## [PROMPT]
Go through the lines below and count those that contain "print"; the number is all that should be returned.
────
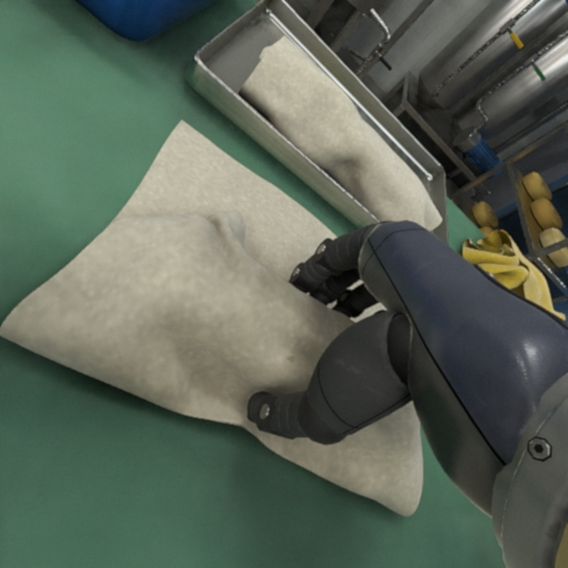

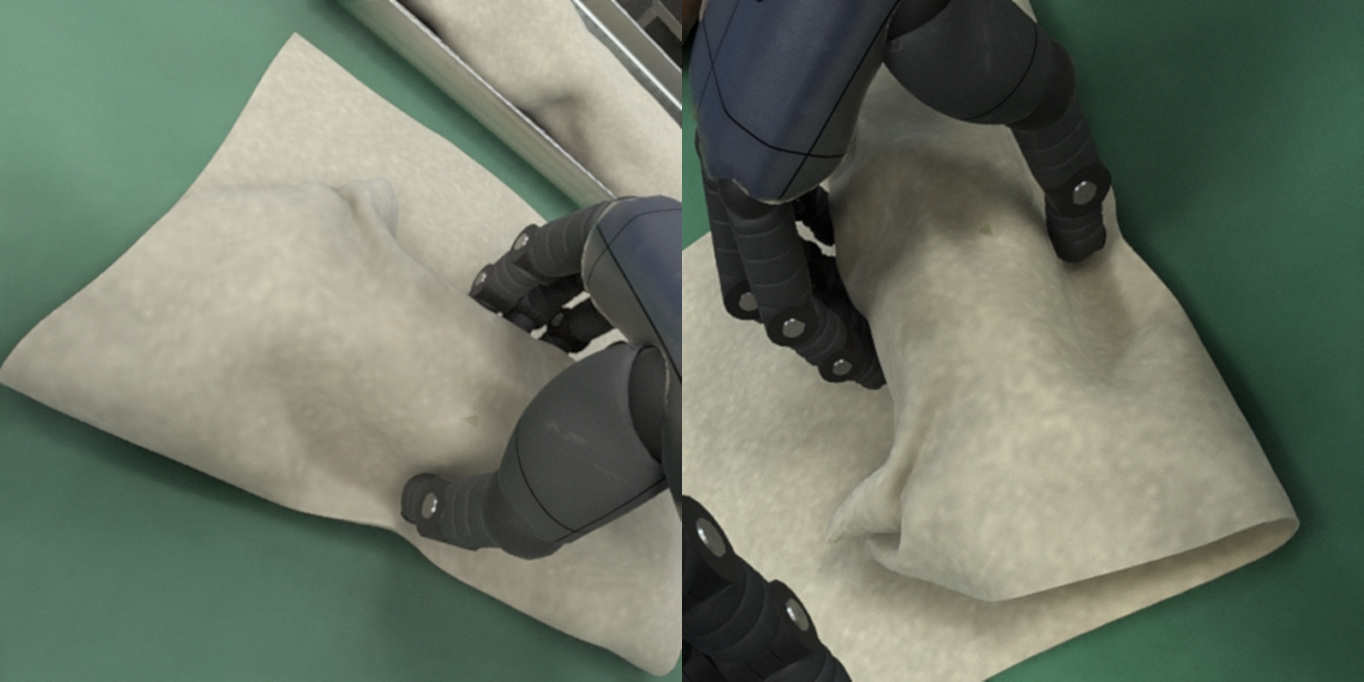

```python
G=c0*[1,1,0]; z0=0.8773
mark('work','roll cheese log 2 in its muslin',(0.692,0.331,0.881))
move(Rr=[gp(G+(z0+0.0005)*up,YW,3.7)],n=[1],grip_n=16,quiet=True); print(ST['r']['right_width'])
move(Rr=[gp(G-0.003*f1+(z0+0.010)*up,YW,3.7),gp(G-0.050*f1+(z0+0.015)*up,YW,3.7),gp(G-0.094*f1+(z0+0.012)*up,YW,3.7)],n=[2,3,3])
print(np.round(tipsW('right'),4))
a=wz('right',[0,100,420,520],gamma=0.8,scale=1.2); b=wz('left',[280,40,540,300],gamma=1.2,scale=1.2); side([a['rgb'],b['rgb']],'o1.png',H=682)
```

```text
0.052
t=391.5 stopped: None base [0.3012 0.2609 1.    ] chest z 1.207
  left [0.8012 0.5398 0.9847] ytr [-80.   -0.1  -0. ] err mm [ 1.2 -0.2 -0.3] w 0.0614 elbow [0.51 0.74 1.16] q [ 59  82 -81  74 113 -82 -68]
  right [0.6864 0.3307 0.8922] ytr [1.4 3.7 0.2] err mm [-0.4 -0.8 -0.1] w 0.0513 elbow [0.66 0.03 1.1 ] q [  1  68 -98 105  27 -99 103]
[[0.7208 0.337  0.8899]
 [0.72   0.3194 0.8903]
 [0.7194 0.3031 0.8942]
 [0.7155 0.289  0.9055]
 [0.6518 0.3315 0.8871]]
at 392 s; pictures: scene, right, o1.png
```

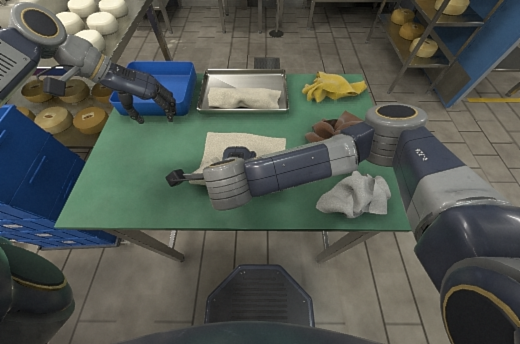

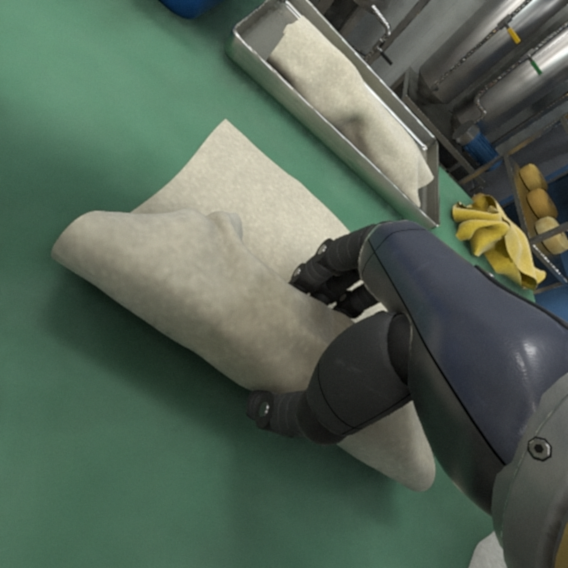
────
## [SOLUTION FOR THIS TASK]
2